By Josh Harris.
The Barclays Premier League (BPL, and sometimes referred to as the EPL – English Premier League – outside of the United Kingdom) launched in 1992, and quickly became the world’s most popular sports league. Consisting of 20 teams, each club plays their opponents twice in a season, one match home and the other one away, equaling 38 matches during the course of the entire season that runs from August through May. Unlike many other European club leagues, the Premier League has no winter break and continues every week throughout the season except when there’s a FIFA-mandated international break when many players from the Premier League will play for their respective countries in international games such as friendlies or qualification games for the World Cup or European Championship, and other regional competitions.
The main attractions of the Premier League are the vast number of world-class players, the different soccer styles among most teams, and the often noisy crowds up and down England and Wales. Many of the Premier League games feature unpredictable outcomes, where it’s often very difficult to predict where the clubs will finish in the standings (aka league table), as opposed to other leagues such as Spain where the top two teams (Barcelona and Real Madrid) always seem to win every week.
The Premier League teams that finish in the bottom three of the standings each season are relegated to the second tier of English soccer, known as the Championship. The top four teams qualify for the UEFA Champions League, which is the most high-profile club soccer tournament in the world featuring the best teams from Europe competing against each other from the group stages (in September) through to the final in May.

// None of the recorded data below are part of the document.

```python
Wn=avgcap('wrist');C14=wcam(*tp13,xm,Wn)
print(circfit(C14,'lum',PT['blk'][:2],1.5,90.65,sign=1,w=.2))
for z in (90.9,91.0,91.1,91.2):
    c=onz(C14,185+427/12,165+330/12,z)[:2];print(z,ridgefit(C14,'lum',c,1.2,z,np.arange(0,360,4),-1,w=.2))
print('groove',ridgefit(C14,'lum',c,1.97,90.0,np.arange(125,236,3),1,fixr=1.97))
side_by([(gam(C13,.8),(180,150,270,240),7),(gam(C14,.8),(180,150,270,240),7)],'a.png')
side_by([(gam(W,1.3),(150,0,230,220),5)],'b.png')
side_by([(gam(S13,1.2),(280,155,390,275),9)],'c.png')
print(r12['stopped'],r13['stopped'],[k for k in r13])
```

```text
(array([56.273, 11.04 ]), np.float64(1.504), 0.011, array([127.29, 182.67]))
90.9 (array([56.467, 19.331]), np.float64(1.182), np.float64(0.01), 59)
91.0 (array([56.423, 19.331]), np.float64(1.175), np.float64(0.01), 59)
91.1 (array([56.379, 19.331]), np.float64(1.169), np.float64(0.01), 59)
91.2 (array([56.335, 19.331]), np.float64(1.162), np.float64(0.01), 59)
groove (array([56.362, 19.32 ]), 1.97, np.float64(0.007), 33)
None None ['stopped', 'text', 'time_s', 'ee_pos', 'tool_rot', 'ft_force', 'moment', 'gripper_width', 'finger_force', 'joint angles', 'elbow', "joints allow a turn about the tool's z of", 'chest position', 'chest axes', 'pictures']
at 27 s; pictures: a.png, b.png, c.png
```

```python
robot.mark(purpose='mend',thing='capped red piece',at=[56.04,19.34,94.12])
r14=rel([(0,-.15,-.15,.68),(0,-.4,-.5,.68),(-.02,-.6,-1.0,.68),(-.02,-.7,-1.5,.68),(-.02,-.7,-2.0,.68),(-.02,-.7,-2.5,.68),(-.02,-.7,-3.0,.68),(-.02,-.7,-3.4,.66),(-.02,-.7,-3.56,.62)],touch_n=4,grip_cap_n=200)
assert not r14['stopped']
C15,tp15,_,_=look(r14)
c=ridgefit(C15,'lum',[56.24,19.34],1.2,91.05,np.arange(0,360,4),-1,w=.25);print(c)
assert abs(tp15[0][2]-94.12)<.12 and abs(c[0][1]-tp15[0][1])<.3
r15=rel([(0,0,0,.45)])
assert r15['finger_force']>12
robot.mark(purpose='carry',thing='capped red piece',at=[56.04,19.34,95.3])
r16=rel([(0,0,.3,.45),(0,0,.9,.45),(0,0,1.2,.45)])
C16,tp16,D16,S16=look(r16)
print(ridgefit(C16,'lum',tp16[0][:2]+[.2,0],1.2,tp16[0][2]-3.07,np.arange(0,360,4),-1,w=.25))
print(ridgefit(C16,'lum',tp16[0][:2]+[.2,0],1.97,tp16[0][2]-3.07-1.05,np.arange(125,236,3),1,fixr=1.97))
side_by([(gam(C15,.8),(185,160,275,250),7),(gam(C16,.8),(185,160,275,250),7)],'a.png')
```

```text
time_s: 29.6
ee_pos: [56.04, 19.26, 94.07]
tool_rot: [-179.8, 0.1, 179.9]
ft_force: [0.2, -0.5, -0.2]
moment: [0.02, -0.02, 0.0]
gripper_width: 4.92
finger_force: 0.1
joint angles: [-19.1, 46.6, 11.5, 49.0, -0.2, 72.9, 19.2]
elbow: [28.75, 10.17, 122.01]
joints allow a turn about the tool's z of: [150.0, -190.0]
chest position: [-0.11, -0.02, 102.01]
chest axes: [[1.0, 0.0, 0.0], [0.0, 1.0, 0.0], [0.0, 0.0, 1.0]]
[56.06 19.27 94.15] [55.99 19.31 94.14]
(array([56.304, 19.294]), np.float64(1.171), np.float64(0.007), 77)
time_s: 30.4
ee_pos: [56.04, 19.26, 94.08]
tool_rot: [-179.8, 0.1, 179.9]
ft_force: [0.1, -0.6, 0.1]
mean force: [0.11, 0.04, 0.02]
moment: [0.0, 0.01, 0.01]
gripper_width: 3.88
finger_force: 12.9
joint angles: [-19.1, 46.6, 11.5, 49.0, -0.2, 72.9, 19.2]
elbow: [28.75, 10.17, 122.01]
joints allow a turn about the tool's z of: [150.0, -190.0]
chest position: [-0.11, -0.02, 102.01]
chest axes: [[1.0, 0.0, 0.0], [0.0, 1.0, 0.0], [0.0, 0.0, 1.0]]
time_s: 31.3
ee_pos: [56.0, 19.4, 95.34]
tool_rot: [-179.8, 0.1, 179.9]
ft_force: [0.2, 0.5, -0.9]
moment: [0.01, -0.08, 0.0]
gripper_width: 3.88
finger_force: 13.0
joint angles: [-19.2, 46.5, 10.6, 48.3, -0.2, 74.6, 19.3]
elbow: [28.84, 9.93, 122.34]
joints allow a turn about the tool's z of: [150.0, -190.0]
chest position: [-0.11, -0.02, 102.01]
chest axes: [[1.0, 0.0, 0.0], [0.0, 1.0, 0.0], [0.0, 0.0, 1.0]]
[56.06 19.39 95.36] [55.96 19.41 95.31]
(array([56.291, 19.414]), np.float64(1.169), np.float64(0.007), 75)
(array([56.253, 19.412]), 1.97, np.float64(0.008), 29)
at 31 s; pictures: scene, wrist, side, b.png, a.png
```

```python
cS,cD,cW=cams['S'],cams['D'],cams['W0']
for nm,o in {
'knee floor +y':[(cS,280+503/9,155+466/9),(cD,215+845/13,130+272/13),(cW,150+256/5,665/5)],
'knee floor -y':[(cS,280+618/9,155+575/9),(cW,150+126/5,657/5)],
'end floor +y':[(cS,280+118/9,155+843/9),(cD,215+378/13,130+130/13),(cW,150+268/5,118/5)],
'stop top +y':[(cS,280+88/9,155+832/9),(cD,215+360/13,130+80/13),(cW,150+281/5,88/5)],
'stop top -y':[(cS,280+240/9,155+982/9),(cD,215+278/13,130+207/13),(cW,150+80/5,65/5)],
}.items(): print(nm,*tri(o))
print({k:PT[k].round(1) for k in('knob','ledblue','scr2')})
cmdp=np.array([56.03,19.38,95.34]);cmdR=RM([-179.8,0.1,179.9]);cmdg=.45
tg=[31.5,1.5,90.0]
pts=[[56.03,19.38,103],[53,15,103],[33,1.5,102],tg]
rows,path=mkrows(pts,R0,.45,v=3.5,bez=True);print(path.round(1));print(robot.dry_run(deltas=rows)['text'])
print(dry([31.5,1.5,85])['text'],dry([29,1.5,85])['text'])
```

The top four teams qualify for the Champions League, although the fourth placed team must compete in the Champions League play-off (beginning in August) to qualify for the group stage. The fifth-placed team in the Premier League automatically qualifies for the UEFA Europa League, and the sixth and seventh-placed teams can also qualify, depending on the winners and runners-up of the two domestic competitions (FA Cup and League Cup); if the winner of the FA Cup qualifies for the Champions League, then that place will go to the runner-up, and if the runner-up is also already qualified, then that place will go to the next-best placed finisher in the Premier League. If the winner of the League Cup has already qualified, that place goes to the next-best placed team in the league.
SEE MORE — Where and how to watch Premier League streams.
A further place in the UEFA Europa League is also available via the Fair Play initiative. If the Premier League has one of the three highest Fair Play rankings in Europe (based on how few yellow cards or red cards each team receives, as well as the behavior of its supporters), the highest ranked team in the Premier League Fair Play standings that has not already qualified for Europe will automatically qualify for the UEFA Europa League first qualifying round (that typically begins in July).